K-12 -- Rethinking the Roles of Teachers -- Shifting from Teacher Centered to Student Centered Learning



 According to Johnson, Becker, Estrada, and Freeman (2014), K-12 classrooms are starting to shift from traditional to "flipped" classrooms.





 These "flipped" classrooms allow for teachers to move class time instruction to high order thinking skills. Bloom's Taxonomy is a classification guide for learning outcomes that is widely used by K-12 educators. These classifications work from lowest level thinking skills (at the bottom) to highest level thinking skills (at the top). The K-12 system has been highly criticized for its emphasis on standardized testing because of its unprecedented accountability requirements set into motion by the No Child Left Behind legislation of 2001 (Goodman, Shannon, Goodman, & Rapaport, 2004). Therefore, current Common Core pressure has been on increasing higher order thinking skill building to combat the perception that students have been taught how to test and have not learned content or thinking skills.


  The goal of flipping classrooms is to begin to move classroom time from lecture based activities to higher order thinking tasks such as group activities, discussions, and student centered learning.

Bloom's Taxonomy's original triangle shows Remembering as the base of the pyramid, but it has also been flipped as the role of teachers is evolving. As the impetus of learning is shifting in the classroom from teacher to student, so too is the time spent in the classroom on the specific thinking skills. As the teacher was the center of learning, more time was spent on remember and understanding level thinking skills in the traditional classroom.

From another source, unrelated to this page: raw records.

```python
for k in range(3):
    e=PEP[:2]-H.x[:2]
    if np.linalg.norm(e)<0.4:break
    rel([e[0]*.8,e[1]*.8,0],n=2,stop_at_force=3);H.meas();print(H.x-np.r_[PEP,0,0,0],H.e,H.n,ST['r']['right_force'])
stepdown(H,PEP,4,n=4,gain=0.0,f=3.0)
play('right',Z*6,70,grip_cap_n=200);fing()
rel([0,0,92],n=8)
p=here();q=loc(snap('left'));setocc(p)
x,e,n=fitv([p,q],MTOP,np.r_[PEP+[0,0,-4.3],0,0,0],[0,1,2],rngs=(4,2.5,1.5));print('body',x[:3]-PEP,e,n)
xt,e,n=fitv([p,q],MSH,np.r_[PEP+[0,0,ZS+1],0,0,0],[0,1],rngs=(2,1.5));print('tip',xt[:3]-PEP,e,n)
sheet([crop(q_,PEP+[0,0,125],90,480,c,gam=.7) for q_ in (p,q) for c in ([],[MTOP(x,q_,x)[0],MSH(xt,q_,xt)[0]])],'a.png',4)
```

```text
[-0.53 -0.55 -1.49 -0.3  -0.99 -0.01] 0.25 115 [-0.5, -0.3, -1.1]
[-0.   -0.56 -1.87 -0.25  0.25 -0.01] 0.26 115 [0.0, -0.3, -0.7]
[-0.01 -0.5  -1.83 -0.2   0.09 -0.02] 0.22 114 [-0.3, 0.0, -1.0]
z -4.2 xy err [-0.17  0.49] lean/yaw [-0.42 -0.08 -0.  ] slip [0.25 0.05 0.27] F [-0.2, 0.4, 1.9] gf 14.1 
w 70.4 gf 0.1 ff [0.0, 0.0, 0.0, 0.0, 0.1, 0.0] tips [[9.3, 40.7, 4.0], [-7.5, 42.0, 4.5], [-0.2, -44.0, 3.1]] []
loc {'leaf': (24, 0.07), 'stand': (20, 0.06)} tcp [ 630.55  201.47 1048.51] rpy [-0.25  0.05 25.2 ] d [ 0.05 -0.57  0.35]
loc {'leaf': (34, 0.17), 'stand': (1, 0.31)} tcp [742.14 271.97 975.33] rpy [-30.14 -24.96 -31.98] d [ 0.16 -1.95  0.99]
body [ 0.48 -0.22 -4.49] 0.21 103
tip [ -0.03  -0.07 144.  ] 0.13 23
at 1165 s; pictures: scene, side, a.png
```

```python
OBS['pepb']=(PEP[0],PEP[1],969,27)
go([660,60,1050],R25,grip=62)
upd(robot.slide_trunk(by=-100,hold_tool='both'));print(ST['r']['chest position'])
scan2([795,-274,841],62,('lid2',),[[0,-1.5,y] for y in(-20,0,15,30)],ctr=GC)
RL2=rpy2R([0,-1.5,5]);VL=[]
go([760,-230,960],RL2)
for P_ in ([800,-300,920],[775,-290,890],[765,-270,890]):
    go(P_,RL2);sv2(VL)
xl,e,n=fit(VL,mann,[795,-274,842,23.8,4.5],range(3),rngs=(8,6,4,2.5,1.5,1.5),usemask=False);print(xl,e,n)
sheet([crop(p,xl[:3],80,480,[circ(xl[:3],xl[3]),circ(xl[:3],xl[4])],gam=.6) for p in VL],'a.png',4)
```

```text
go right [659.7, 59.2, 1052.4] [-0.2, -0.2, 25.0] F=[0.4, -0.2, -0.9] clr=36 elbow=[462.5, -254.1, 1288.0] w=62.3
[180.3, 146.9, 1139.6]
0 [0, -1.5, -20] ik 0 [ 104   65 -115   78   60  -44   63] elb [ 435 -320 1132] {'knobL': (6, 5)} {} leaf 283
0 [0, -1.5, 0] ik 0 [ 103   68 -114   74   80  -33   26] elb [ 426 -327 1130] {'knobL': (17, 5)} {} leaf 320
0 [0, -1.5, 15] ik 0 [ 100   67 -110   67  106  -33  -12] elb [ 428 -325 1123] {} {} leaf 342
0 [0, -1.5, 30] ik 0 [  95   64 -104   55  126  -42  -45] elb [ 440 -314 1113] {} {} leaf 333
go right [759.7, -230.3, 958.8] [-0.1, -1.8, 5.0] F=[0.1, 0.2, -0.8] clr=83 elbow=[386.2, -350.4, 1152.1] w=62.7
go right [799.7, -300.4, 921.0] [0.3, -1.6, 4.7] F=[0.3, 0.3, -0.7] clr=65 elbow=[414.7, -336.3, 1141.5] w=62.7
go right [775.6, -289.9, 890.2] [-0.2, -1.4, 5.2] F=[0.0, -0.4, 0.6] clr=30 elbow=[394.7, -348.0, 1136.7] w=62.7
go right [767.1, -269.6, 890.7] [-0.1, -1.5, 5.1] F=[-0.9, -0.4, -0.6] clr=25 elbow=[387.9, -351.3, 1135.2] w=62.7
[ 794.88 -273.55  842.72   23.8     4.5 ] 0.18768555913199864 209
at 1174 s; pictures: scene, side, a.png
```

In flipped and more student centered classrooms, less time is spent in the remembering and understanding levels of thinking skills (names, dates, phonics, low level activities). As students assume more responsibility for learning, more time is spent on applying learning and analyzing and evaluating that learning to find deeper levels of synthesis and even debating the truth or bias of research in the evaluating level. In science, the creating level might have students creating multi-variable experiments and carrying those out over a period of time and even sharing those results with local stakeholders. Through the use of student centered classrooms, student engagement is increased and the use of technology and tools become integral pieces of equipment that assist and deepen the learning. This type of real life learning is termed authentic learning and is one of the solvable challenges shared in the Horizon Report.

References:
Goodman, K., Shannon, P., Goodman, Y., and Rapaport, R. (2004) Saving our schools: The case for public education saying no to "No child left behind". Georgetown, Ontario: Jaguar Book Group.
Johnson, L., Becker, S., Estrada, V., & Freeman, A. (2014). The horizon report (K-12 ed.). Austin, Texas: The New Media Consortium.